Yarranabbe

Architect

Koichi Takada

The Japanese-born Sydney architect behind the 77–81 Yarranabbe Road project.

Koichi Takada is the Japanese-born, Sydney-based architect whose studio has produced, over the past fifteen years, some of the most visibly unusual residential buildings on the east coast of Australia. He is the designer of the new project being built at 77–81 Yarranabbe Road.

Koichi Takada was born in Tokyo in 1971 and educated in the United Kingdom and the United States — first at the Architectural Association in London, then at Harvard's Graduate School of Design. He worked in New York and London before settling in Sydney in the mid-2000s, and opened his own practice, Koichi Takada Architects, in 2008. The studio has grown over the following years into one of the more internationally recognisable Sydney-based practices, with completed and in-progress projects in Australia, Japan, the United States, Italy, Saudi Arabia and the Gulf.

The work

Takada's residential towers are distinctive for a recurring motif — the borrowing of natural form, often quite literal — which the studio has described as a deliberate counterweight to the rectilinear apartment tower that dominates Australian coastal development.
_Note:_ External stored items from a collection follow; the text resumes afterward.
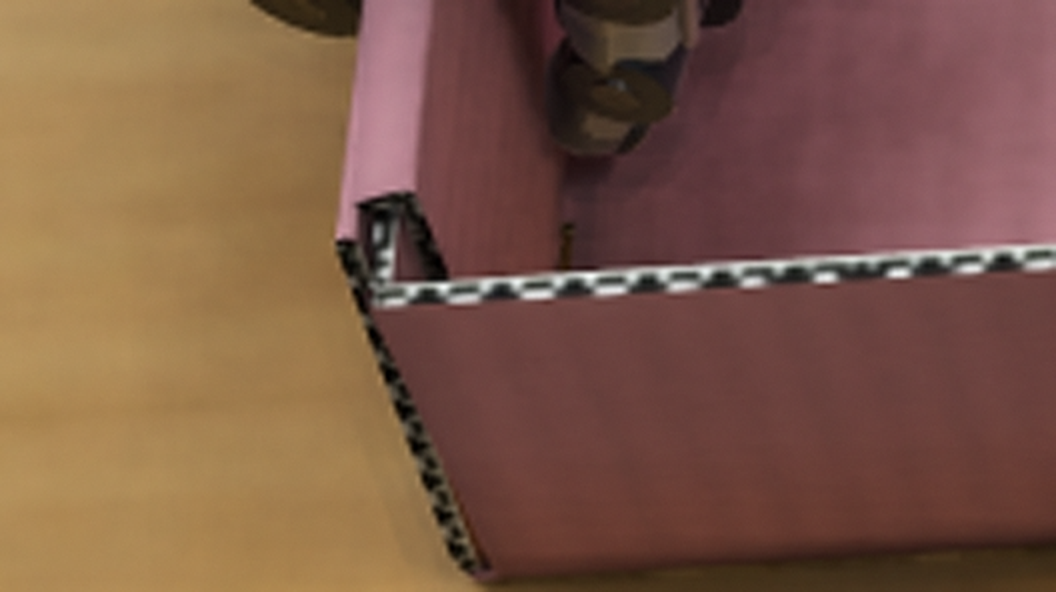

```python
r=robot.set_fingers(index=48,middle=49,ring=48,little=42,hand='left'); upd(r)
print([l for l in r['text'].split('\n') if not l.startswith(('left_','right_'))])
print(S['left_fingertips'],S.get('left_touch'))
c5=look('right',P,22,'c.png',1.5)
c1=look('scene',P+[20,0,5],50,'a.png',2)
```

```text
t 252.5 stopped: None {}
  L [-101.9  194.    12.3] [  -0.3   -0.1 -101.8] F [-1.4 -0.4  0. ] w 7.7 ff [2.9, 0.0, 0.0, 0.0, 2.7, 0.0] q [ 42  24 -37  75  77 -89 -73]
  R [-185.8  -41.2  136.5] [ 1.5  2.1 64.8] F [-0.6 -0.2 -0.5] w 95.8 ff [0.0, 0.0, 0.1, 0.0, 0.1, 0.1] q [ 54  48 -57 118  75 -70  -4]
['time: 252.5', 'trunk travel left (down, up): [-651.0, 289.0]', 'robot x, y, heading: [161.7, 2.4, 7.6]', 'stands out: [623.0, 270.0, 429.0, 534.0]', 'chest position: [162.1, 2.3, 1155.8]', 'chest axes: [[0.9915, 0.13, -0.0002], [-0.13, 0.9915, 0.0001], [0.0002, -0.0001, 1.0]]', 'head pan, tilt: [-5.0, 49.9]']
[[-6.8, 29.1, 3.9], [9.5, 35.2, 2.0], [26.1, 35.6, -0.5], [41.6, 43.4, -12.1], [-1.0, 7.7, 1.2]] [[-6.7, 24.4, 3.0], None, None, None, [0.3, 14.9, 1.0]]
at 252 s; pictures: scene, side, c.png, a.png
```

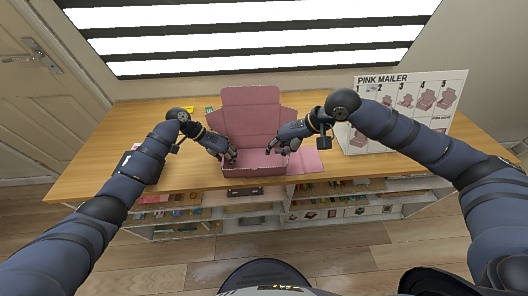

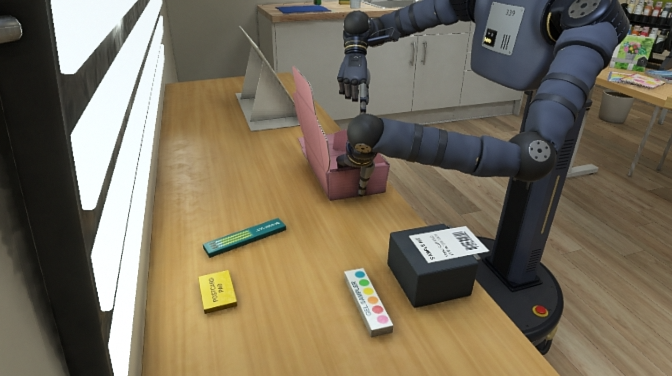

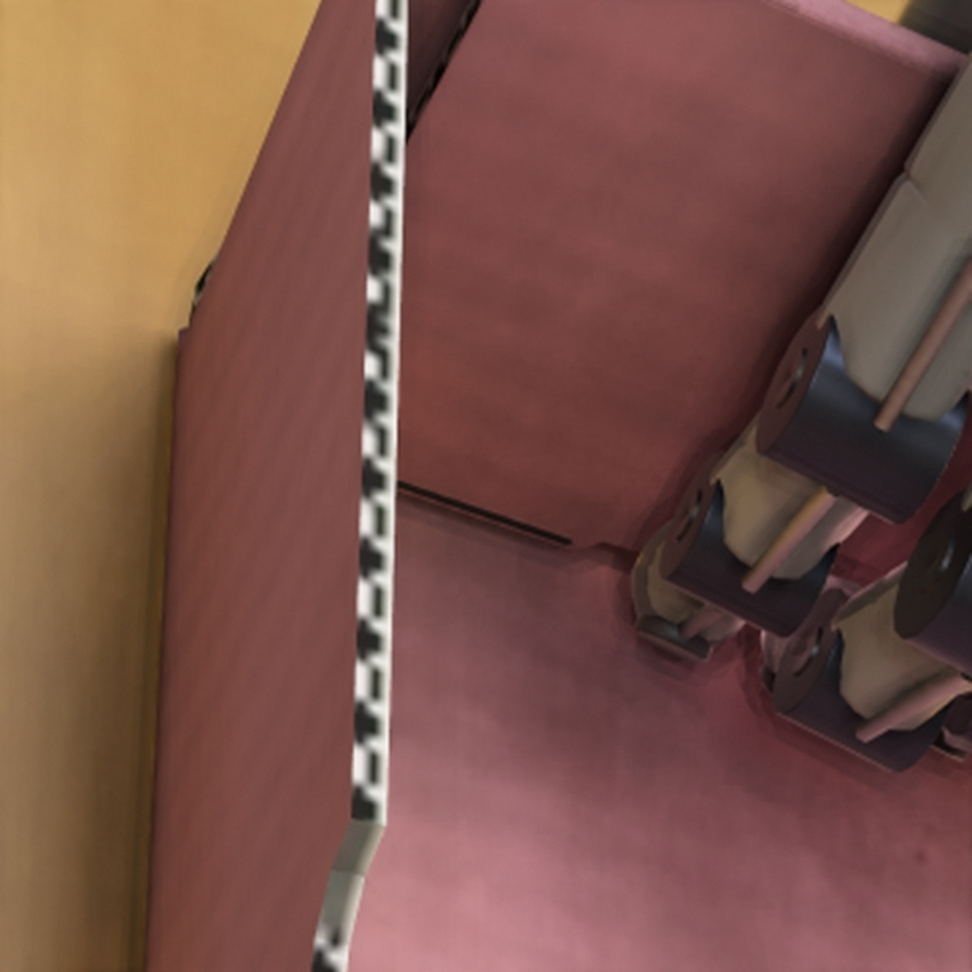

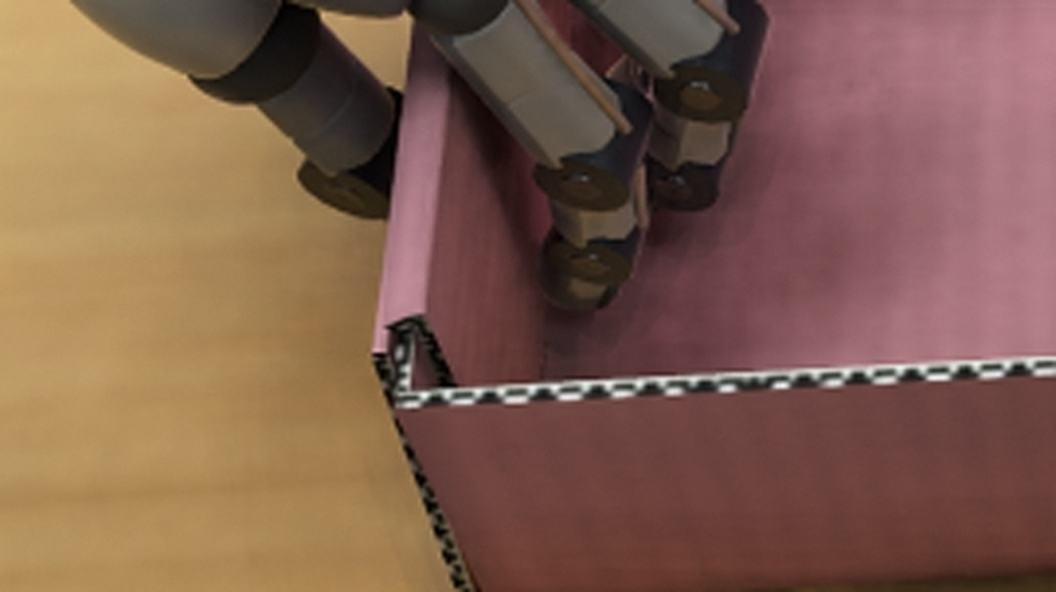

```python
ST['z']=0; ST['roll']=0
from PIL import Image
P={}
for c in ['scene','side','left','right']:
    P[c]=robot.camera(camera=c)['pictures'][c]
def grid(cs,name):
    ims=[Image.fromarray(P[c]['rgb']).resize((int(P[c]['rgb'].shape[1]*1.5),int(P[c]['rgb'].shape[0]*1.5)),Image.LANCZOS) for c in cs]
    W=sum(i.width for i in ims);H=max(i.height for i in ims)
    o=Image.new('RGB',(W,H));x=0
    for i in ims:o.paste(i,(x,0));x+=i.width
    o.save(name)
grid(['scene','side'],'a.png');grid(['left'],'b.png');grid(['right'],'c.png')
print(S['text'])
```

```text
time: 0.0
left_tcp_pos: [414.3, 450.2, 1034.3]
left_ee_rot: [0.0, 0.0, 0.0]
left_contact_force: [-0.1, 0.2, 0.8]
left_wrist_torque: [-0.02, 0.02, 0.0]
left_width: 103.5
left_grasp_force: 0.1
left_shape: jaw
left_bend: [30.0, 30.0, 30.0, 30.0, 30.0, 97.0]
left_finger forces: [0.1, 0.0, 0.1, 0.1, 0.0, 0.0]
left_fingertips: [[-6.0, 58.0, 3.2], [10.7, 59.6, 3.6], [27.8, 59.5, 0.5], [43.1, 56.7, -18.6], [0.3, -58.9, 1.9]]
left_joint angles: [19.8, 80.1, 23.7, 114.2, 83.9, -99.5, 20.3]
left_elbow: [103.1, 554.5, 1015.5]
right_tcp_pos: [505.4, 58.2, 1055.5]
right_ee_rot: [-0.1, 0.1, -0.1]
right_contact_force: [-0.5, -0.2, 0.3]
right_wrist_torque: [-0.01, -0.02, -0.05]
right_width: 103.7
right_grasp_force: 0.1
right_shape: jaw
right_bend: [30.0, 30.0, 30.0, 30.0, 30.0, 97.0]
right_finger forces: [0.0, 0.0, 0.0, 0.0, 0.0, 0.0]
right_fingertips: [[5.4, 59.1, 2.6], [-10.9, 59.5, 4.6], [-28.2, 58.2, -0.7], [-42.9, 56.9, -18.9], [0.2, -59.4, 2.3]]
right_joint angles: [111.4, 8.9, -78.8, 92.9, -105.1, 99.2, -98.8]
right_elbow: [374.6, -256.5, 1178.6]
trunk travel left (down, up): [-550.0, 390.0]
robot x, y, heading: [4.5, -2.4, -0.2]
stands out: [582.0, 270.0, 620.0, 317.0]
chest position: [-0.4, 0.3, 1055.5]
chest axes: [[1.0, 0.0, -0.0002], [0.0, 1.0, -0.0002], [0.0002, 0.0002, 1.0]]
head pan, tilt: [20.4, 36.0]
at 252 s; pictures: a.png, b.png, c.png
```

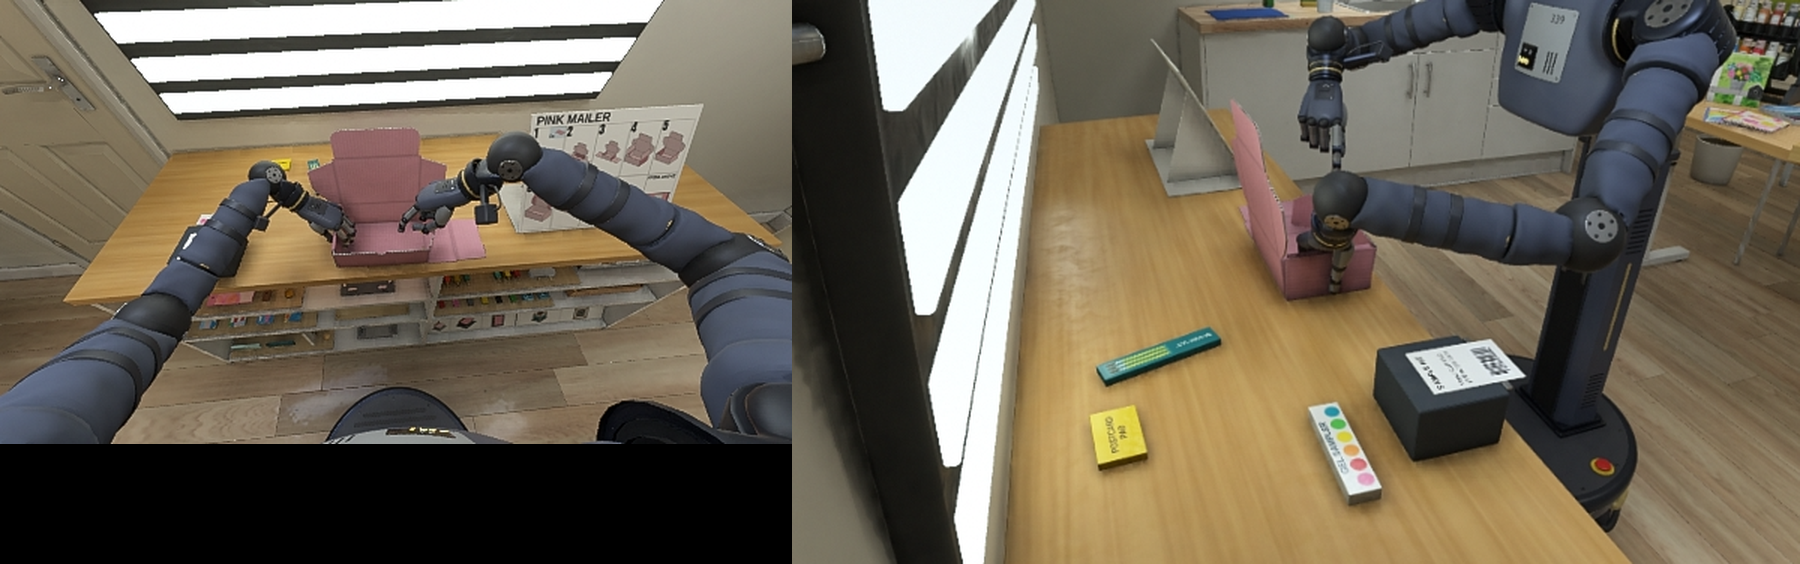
Projects such as Infinity by Crown at Green Square in Sydney, the Arc tower in the city, Crown Residences at One Barangaroo, and a sequence of Gold Coast and Brisbane residential buildings have made the practice a regular feature of the Australian architectural press, and have given Takada a public profile unusual for a residential architect of his generation.

The studio's interiors work, which runs in parallel, has a similar tendency: Japanese restaurants in Sydney and Tokyo, residential sales galleries, and the occasional retail fit-out all share an interest in the articulated, often timber-framed interior. What the buildings have in common is a willingness to commit to a single strong formal gesture — a curved timber cloud ceiling, a tree-like tower, a wave-profile façade — rather than the more cautious glass-and-stone defaults of the Sydney development market.

At 77–81 Yarranabbe Road

The 77–81 Yarranabbe Road project, being developed on a waterfront parcel on the northern face of the Darling Point peninsula, is among the most closely watched residential developments on Sydney Harbour. The site was assembled by Henroth Investments — the private Sydney investment vehicle of the Roth family — in a major acquisition in 2023, and the design brief was given to Takada's studio shortly afterwards. It is the studio's first substantial project on the Darling Point peninsula and, by site, one of the most prominent harbourfront residential commissions in recent Sydney history.

For a peninsula that has absorbed new architecture slowly and with a preference for quietness, the involvement of a designer of Takada's international profile is itself notable. The site's visibility from the harbour ensures that the project will be read — for better or for worse — as a statement about how the peninsula treats its last substantial waterfront parcel.